The preliminary analysis of emerging data indicates that accessibility, affordability and deep-rooted beliefs in the spiritual might of traditional healers and bush medicines make herbalists a critical component of the social puzzle. Reminiscing on the inestimable role played by traditional healers during the Ebola crisis, a participant explained: “Herbalists (traditional and spiritual healers) played major roles during the Ebola crisis. Ebola came with [symptoms] of all the common illnesses that we have here: headache, vomiting, running stomach and rashes. The herbalists were there, [fiercely] battling against it.” They provided social supports in ways that prevented further transmission of the deadly virus.

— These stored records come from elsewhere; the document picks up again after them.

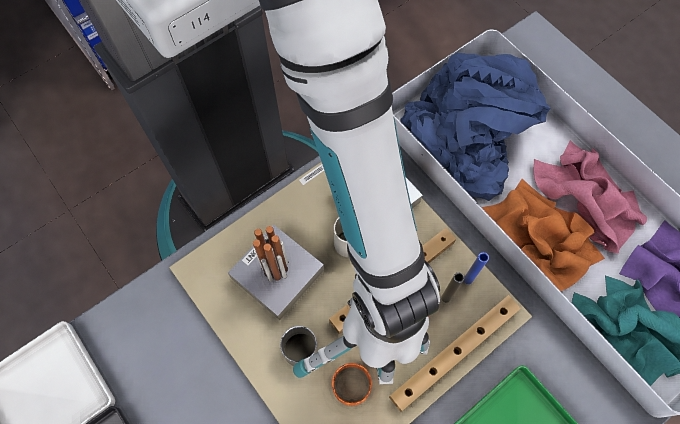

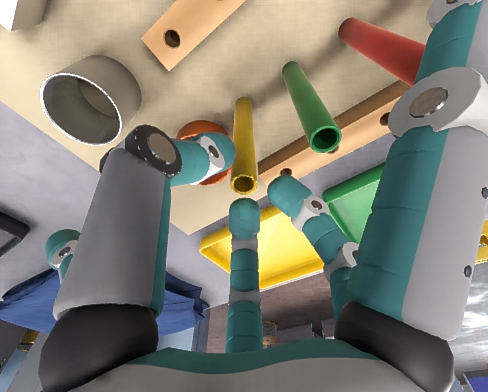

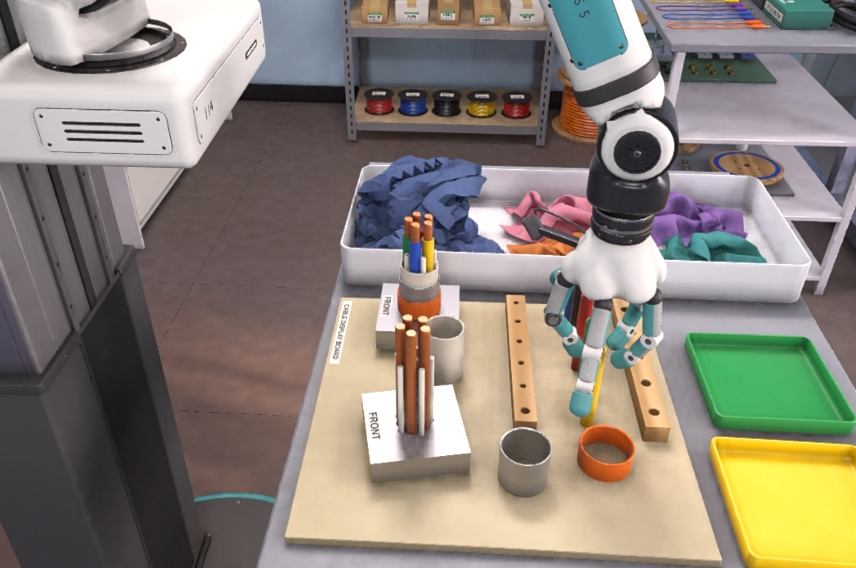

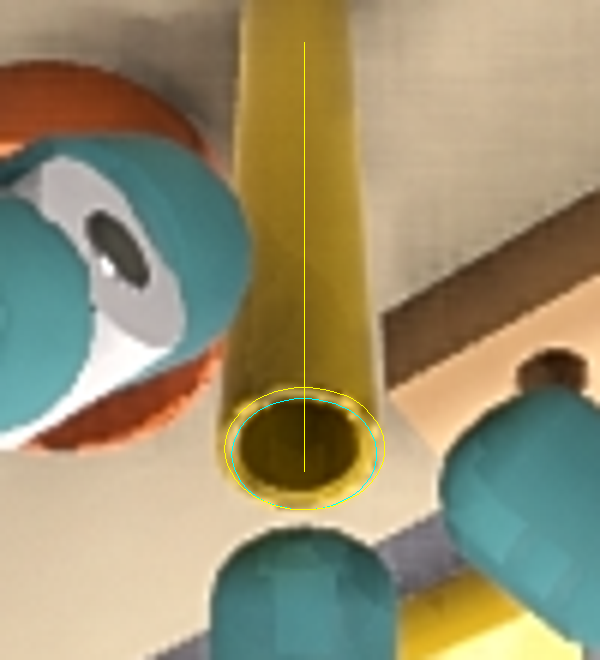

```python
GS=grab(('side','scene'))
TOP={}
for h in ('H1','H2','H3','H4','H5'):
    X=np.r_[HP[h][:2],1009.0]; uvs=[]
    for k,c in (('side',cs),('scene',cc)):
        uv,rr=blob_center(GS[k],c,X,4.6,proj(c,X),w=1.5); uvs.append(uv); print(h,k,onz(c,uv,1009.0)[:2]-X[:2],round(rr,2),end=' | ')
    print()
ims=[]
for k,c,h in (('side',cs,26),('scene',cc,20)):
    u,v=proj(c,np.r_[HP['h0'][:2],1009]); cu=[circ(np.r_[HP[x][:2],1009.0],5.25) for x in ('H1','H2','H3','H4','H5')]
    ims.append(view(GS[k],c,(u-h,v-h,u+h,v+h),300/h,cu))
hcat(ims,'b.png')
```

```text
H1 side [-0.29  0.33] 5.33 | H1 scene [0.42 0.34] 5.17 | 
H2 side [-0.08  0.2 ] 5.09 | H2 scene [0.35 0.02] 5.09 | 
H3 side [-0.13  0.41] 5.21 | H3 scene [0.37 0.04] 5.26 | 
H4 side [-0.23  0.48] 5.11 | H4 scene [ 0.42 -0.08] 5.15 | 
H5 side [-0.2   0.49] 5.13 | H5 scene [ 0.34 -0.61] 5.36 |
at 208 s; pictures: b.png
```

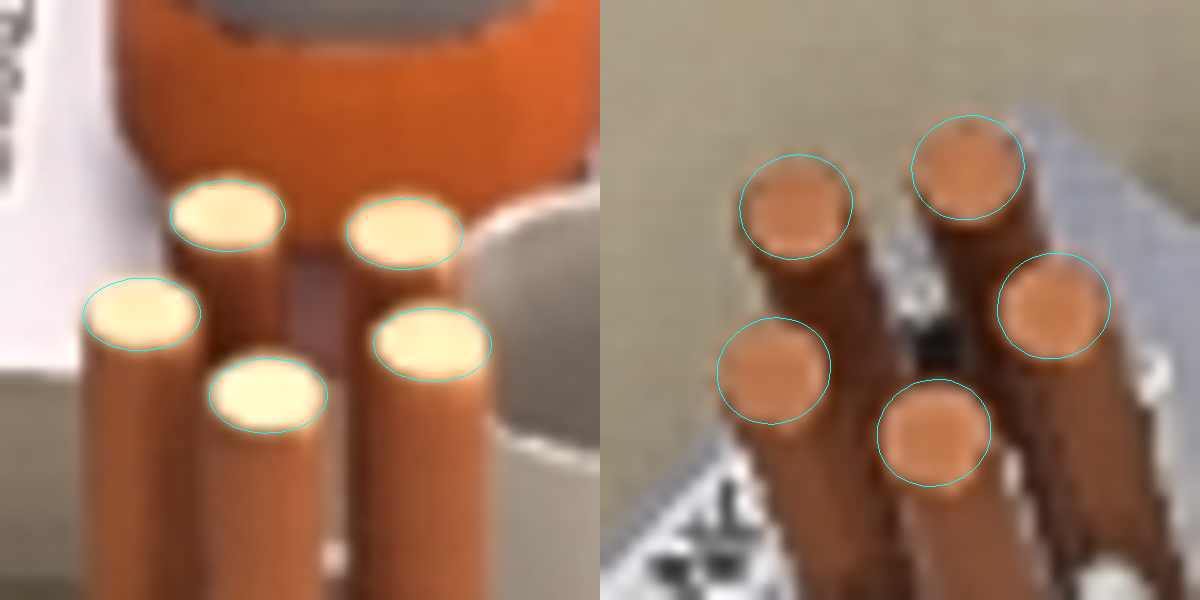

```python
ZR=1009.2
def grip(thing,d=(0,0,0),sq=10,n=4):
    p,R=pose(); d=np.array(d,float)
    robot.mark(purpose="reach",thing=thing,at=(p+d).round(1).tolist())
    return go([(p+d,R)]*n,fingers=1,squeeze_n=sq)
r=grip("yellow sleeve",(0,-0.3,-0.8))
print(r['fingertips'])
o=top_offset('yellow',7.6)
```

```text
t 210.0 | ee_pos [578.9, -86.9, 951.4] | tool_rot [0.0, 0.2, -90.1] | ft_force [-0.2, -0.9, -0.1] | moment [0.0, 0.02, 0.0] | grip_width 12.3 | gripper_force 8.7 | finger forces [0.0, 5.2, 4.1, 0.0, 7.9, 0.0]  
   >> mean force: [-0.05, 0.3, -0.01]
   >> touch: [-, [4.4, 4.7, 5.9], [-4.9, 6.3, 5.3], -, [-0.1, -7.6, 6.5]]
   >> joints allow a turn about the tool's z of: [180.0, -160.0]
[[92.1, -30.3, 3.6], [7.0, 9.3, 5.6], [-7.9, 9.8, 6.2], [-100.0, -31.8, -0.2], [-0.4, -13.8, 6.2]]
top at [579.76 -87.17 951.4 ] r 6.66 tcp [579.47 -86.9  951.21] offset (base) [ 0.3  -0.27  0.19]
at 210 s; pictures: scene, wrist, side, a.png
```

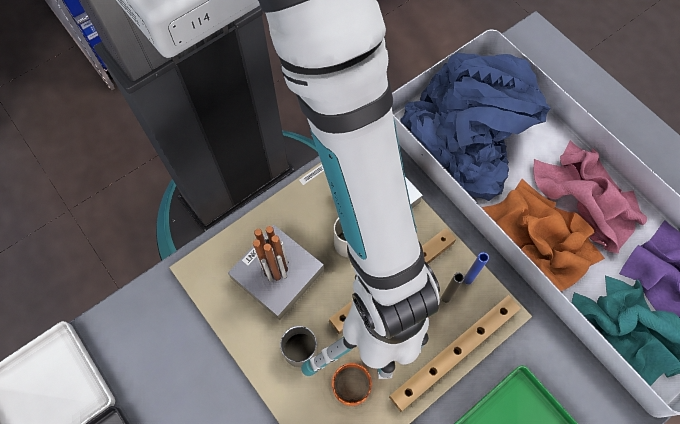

The qualitative study utilises Key Informant Interviews (KIIs) and Focus Group Discussion (FGD) with traditional healers and service users, in various communities, to understand how they perceive the work of THs in handling infectious disease like Ebola. One of the key challenges besides the deplorable condition of roads in most rural Liberia is the secrecy around the topic, most THs are careful and sometime do not want to release much information about their profession. However, the initial workshop produced a positive results as most of the respondents already understood the objective of the project hence spoke to researchers and provided relevant perspectives. To a larger extent, the team enjoys a warm and cordial reception in each of the communities they have collected data owing to the good work of Local Facilitators. A key unexpected appeal that repeatedly came up in all the communities consulted was the request for the government to mainstream traditional medicine with modern health care system.

In a nutshell, understanding more clearly the role of TH, with particular focus on improving integrative and governance models for the practice, could have a positive impact on health care outcomes in Liberia. Therefore the thoroughness of this study is indispensable.